If fracturing cannot be avoided by material selection alone, then some provisions for cushioning the thermoforms must be considered. Cushioning is most effective at the sterile barrier system level where the cushioning is used around the thermoform tray and inside a carton. Alternatively or in addition, cushioning materials may be used at the package system (shipping unit level) to cushion cartons of products, rather than at the sterile barrier system.
MPMN: What is the biggest trend in product testing right now?
Nolan: Speaking in terms of package testing, the biggest trend within the medical device industry is the greater scrutiny they are receiving from the regulatory community on package validation testing and data. More and more inspections are including requests to review package process qualification and package design validation data. As a result, the importance of compliance to the ISO 11607 standard is growing.

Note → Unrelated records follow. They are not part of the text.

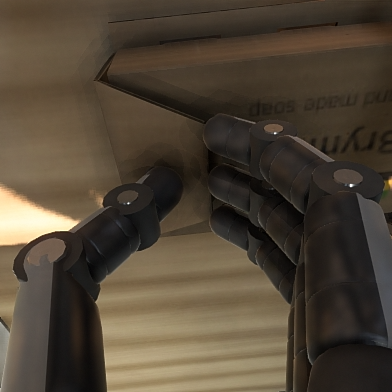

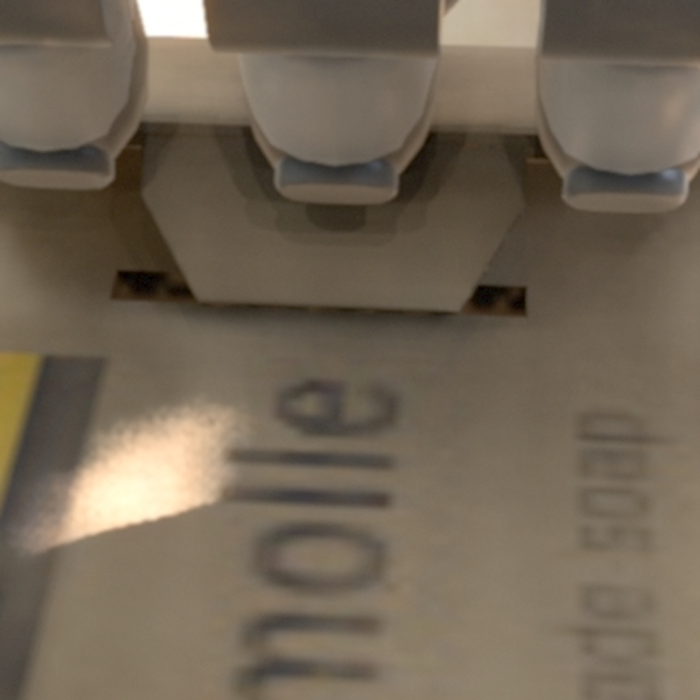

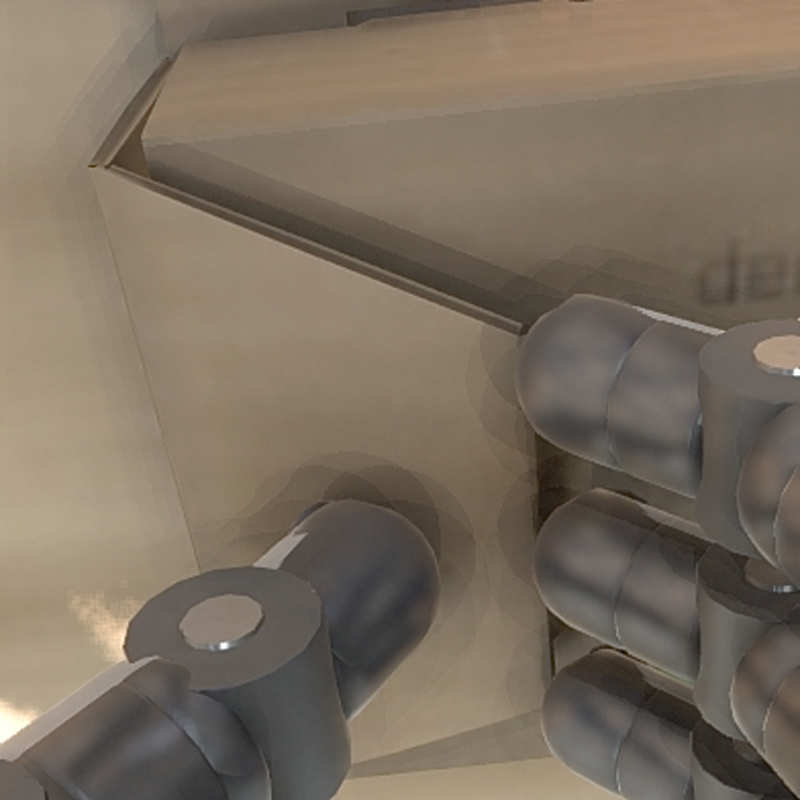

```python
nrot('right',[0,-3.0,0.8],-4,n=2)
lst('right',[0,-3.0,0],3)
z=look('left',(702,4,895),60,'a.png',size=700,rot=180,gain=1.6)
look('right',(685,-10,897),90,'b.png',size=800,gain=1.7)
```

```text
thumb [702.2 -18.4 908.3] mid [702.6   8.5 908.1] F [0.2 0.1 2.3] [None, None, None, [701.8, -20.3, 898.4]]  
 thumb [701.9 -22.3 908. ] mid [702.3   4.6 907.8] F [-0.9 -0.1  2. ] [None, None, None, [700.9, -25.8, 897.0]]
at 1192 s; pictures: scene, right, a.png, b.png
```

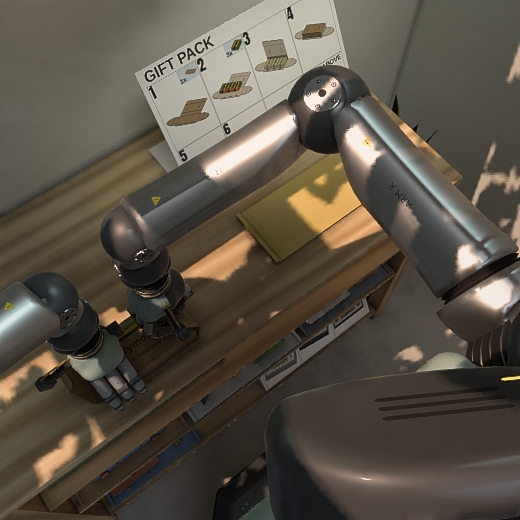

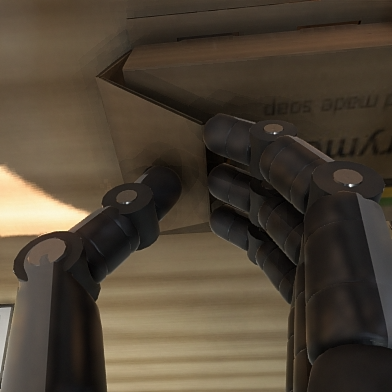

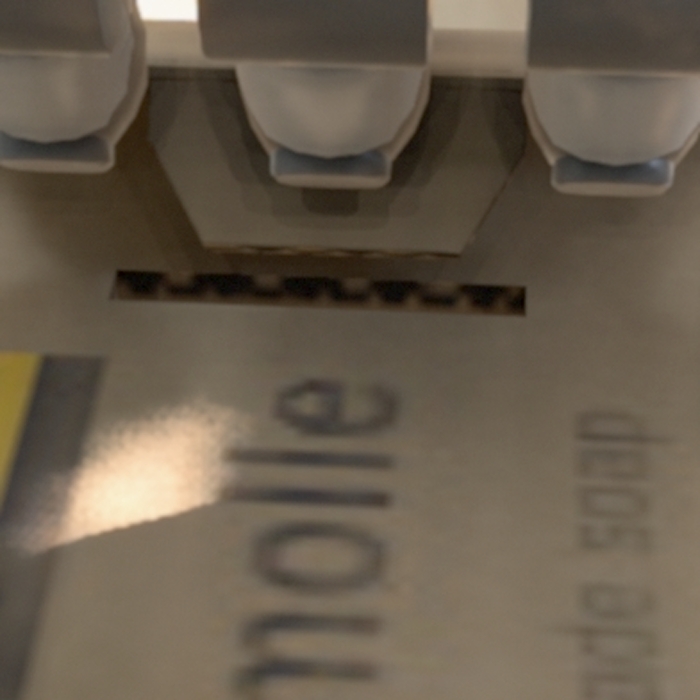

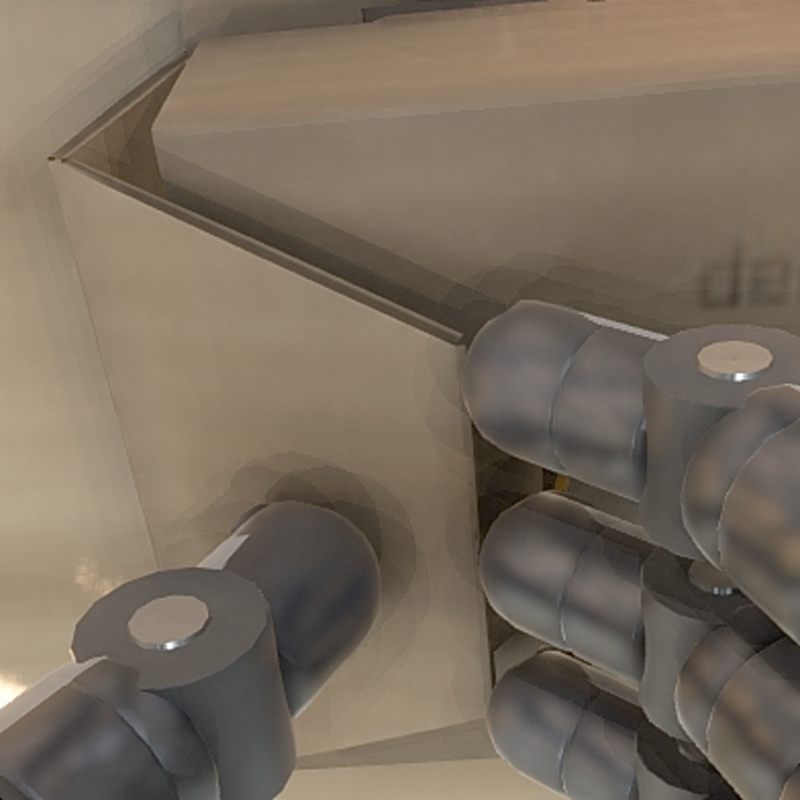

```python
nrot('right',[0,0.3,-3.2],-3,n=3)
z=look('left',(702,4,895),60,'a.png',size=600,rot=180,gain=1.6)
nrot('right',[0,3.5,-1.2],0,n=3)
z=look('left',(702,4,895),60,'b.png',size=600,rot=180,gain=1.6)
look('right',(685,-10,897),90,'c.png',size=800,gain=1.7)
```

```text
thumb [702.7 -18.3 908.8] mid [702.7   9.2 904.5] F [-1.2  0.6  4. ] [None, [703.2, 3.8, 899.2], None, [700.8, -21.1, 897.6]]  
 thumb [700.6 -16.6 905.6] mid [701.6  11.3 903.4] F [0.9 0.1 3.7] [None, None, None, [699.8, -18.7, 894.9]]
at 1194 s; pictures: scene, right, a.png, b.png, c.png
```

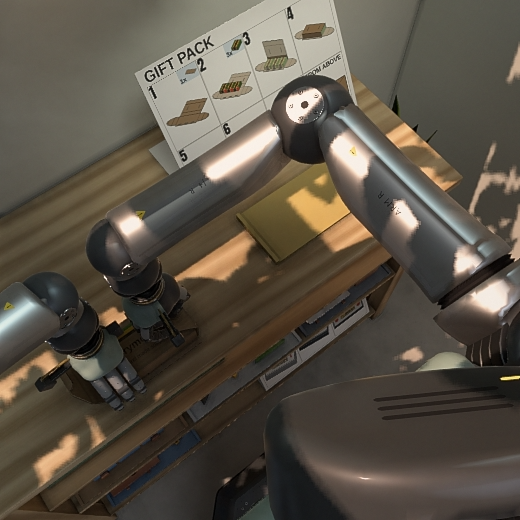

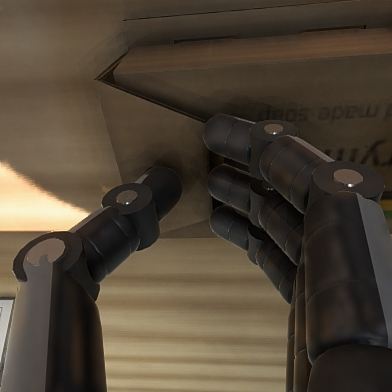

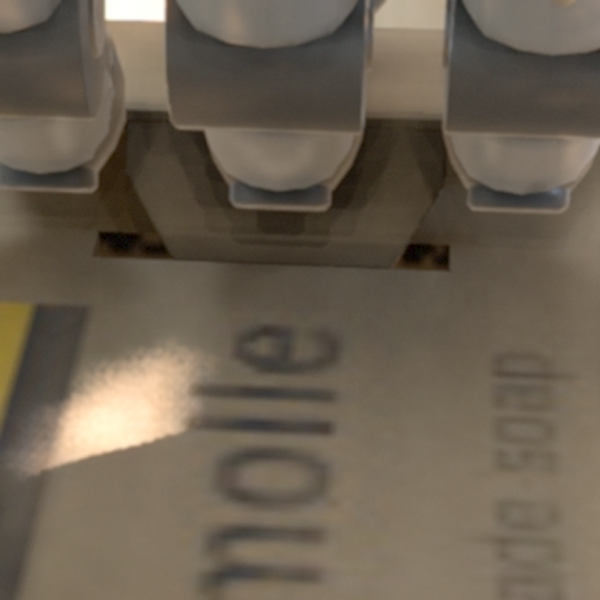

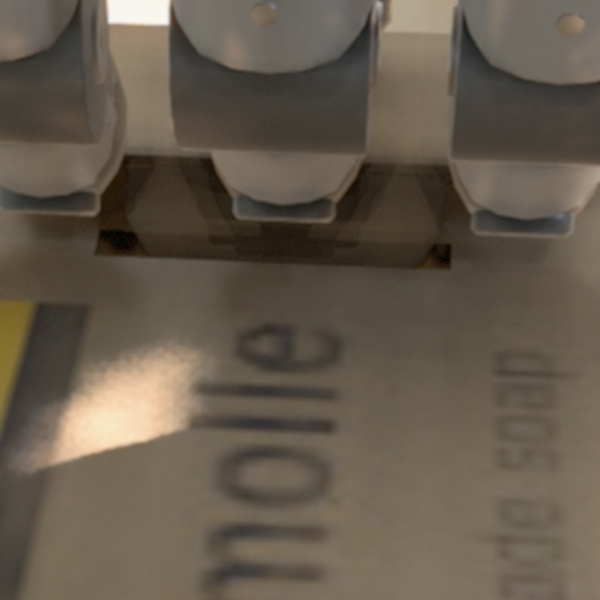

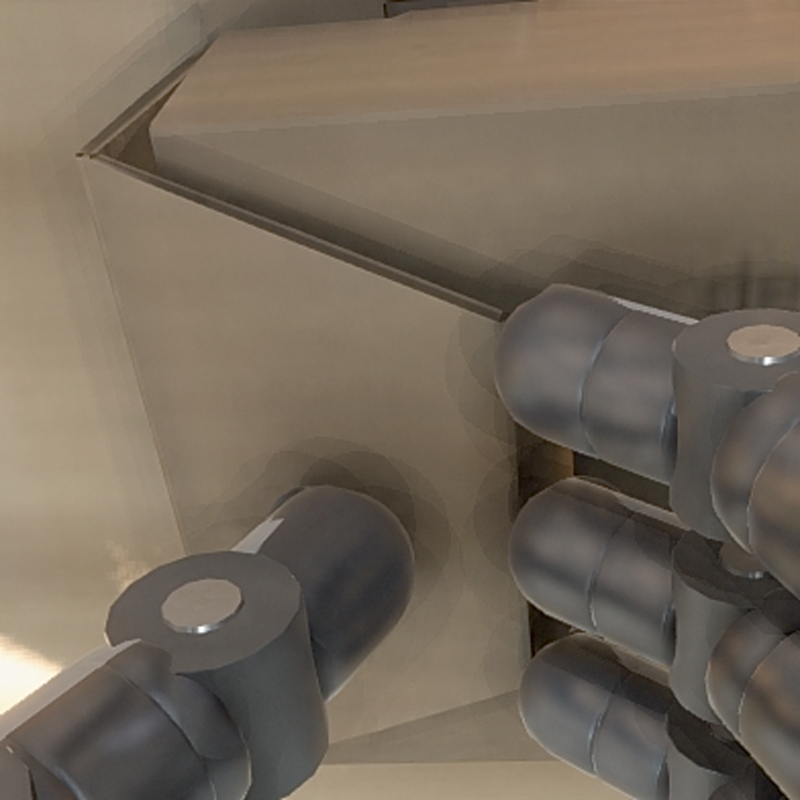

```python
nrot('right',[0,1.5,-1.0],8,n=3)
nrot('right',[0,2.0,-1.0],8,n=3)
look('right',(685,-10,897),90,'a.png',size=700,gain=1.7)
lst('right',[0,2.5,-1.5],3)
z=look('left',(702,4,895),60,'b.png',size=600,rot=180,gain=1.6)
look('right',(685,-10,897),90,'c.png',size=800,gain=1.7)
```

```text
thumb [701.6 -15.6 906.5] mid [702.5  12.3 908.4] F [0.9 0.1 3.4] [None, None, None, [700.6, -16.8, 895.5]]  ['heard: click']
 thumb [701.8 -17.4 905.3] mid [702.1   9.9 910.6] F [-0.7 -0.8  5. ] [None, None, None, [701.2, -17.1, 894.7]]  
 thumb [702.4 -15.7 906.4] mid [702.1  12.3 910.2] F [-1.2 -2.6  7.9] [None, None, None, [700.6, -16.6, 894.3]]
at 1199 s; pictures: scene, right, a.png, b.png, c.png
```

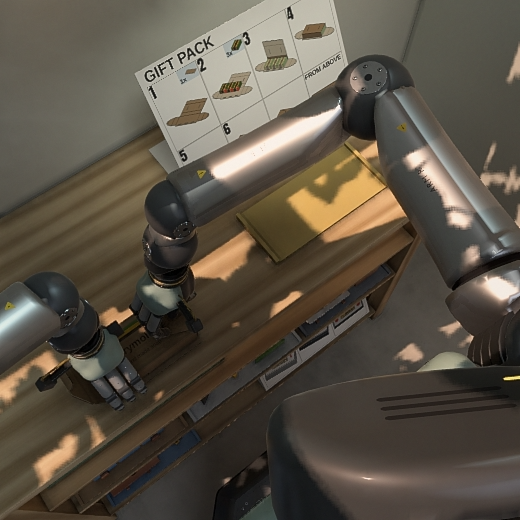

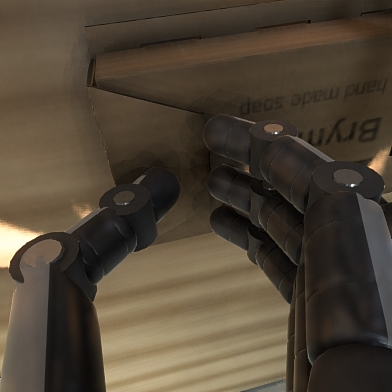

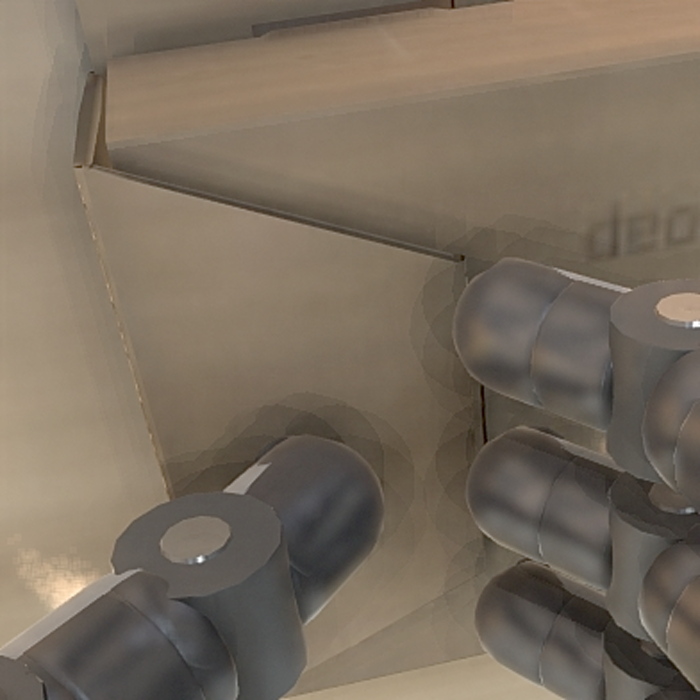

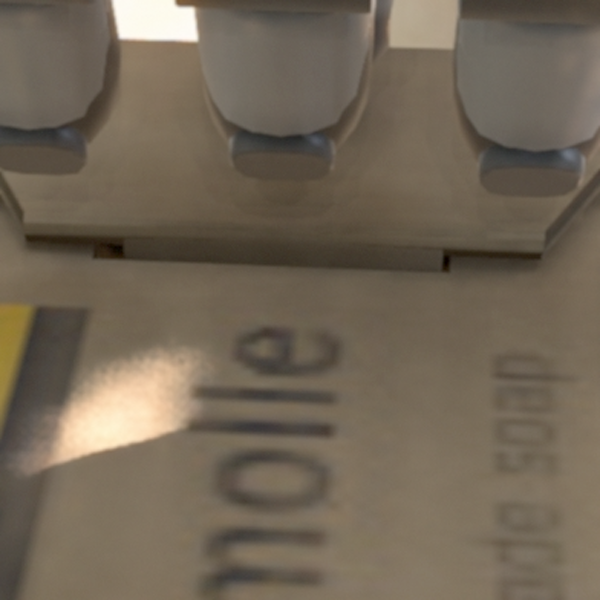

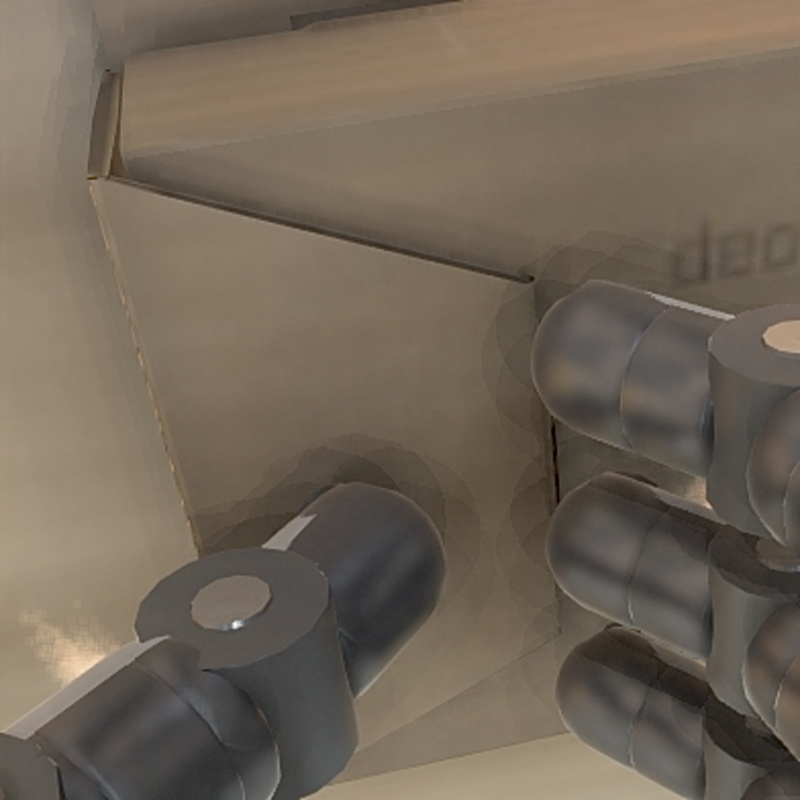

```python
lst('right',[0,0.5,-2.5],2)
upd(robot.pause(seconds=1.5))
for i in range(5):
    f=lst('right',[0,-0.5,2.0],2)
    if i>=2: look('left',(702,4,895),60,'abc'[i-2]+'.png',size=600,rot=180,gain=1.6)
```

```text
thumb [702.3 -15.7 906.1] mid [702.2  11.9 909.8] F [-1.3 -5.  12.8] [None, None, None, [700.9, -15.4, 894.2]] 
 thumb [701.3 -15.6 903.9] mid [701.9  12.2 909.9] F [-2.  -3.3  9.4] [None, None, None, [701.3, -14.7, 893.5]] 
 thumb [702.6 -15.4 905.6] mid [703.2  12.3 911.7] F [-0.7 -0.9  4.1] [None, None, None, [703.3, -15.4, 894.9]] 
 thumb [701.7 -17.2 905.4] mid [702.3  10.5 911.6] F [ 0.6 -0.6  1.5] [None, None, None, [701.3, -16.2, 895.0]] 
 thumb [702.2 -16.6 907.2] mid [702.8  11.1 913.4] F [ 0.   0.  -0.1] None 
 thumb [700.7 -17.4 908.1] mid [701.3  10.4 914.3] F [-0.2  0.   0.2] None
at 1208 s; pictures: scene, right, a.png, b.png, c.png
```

Another trend is the development of new, and revision of current test standards to be more accurate and precise. This is prevalent in the scrutiny package validation test data is receiving from corporate quality assurance departments and this coincides with the increased scrutiny from FDA or other regulatory bodies. This increased precision results in higher validation costs and longer times to complete validations and go to market.
Finally, there is a trend for performing environmental challenge testing on package systems whereby the packages are subjected to extremes in temperature and humidity conditions. These tests are performed prior to dynamic testing such as distribution simulation testing. They are also being performed outside the objectives of accelerated aging protocols.
MPMN: What do you identify as the biggest obstacle existing in the testing and inspection industry today?
Nolan: The biggest obstacle existing within the testing and inspection industry is the lack of awareness by companies of the need to perform testing on package systems. Many companies are not even aware that the ISO 11607 standard exists and is used by FDA and the European Community within their regulations. In addition, many companies cut corners and try to complete package validations ‘on the cheap' without using good, sound scientific practices.
MPMN: What changes in the testing and inspection industry do you anticipate in the next five years?
Nolan: Most changes in the testing industry come about through either regulatory mandates or through development of new technologies. Package testing for medical devices will continue to be viewed as a precise science, much like analytical chemistry; but in reality, it is more art than science. In fact, the need for packaging to be as precise as analytical chemistry is unwarranted, as the main objective is to deliver the product to the end user in a condition that will meet its performance specifications and will also be acceptable for its intended use.
There will be changes in ASTM test standards such as F88 for “Seal Strength of Flexible Barrier Materials” in which there has recently been an updated precision and bias statement added.
There will be changes to the ASTM F1980 standard for “Accelerated Aging of Sterile Medical Device Packages,” as more precise and realistic parameters are applied for shelf life studies to determine expiration dates for terminally sterilized packages.
There will be an emphasis to use scientific methodologies and statistically meaningful levels of testing to truly validate the performance of package systems. There will be more inspection, not less.